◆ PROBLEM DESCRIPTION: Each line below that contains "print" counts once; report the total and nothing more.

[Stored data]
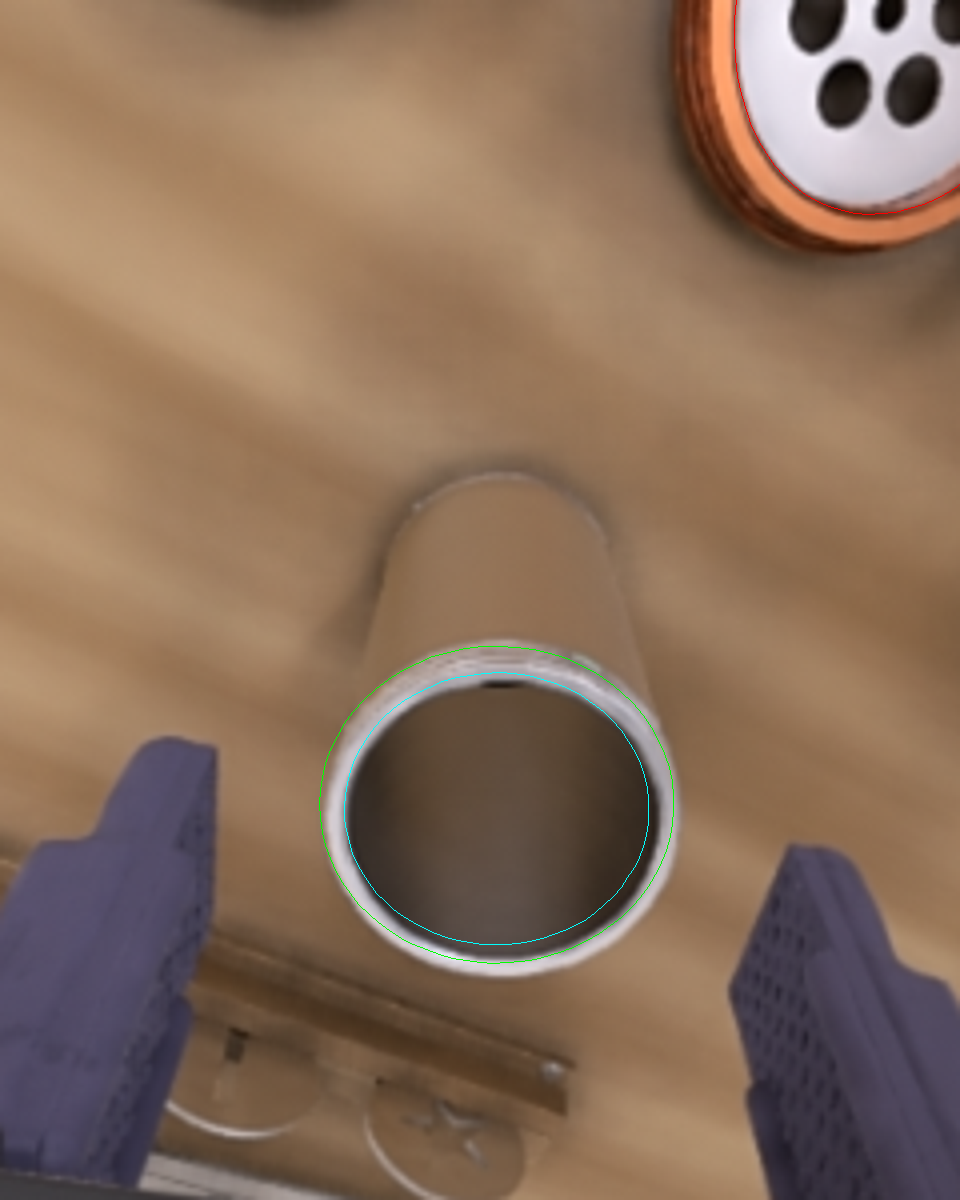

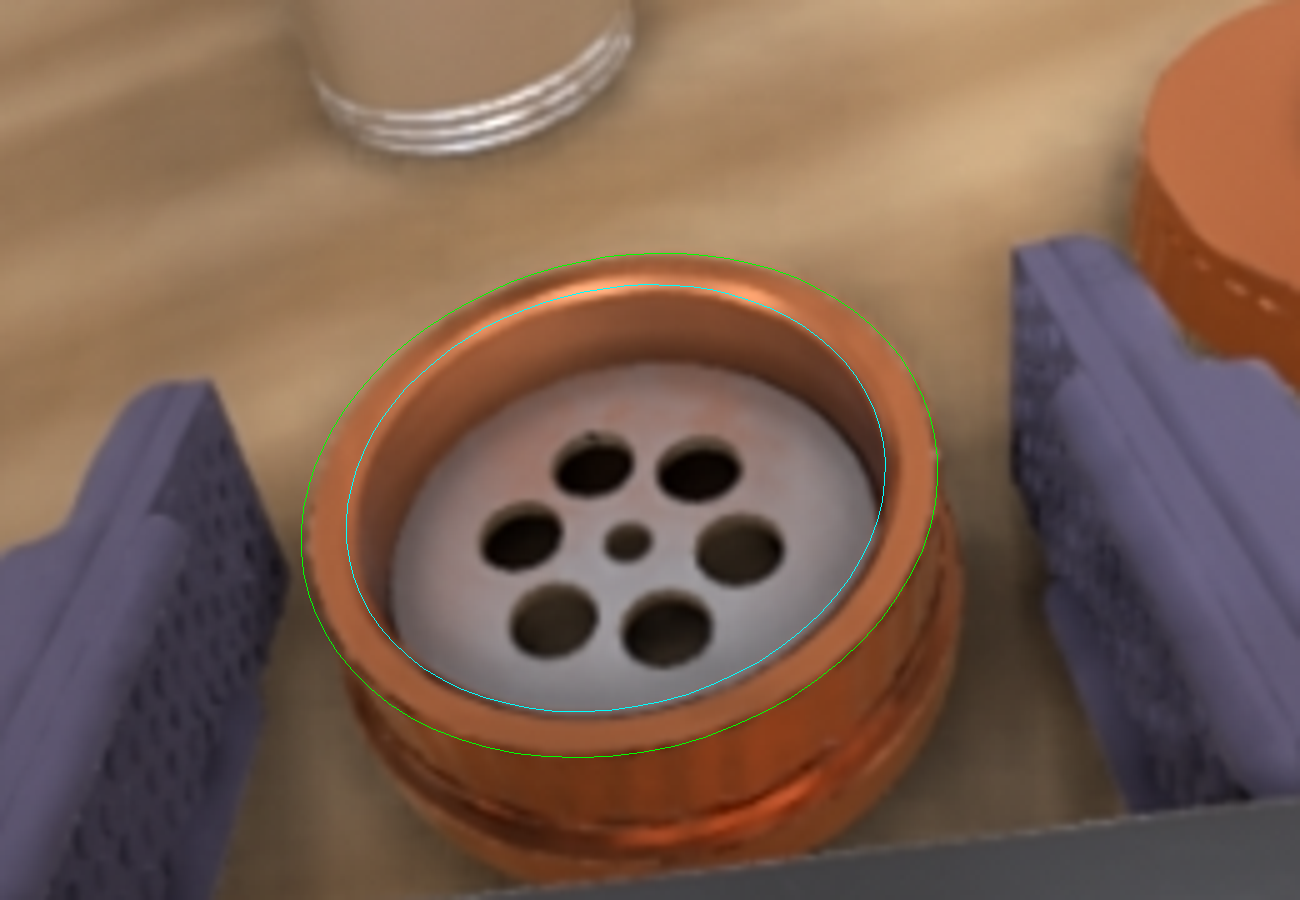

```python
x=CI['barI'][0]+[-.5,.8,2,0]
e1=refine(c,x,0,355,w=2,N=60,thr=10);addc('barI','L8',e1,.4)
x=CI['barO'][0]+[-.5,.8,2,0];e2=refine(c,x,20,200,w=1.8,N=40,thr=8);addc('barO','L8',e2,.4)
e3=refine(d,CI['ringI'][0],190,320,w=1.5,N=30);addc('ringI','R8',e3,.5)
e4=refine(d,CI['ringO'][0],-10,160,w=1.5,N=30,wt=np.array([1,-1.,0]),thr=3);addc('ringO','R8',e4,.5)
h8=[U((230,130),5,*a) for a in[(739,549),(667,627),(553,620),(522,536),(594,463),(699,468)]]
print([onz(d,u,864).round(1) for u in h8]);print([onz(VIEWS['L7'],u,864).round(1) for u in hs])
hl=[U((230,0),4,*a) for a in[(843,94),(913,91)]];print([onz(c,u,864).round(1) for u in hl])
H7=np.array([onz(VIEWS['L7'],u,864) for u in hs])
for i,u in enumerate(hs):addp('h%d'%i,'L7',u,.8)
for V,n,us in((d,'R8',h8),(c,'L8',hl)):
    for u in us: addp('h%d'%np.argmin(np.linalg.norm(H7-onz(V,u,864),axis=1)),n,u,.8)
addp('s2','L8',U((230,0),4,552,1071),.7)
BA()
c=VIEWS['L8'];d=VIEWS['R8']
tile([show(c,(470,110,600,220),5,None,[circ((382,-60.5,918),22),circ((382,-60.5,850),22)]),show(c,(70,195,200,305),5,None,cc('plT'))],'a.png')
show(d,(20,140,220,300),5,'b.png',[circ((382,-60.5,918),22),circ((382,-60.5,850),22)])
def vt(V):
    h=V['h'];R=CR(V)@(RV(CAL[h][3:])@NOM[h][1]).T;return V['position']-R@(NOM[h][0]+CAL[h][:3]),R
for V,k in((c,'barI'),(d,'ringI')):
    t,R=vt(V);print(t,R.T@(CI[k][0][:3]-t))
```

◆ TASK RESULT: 3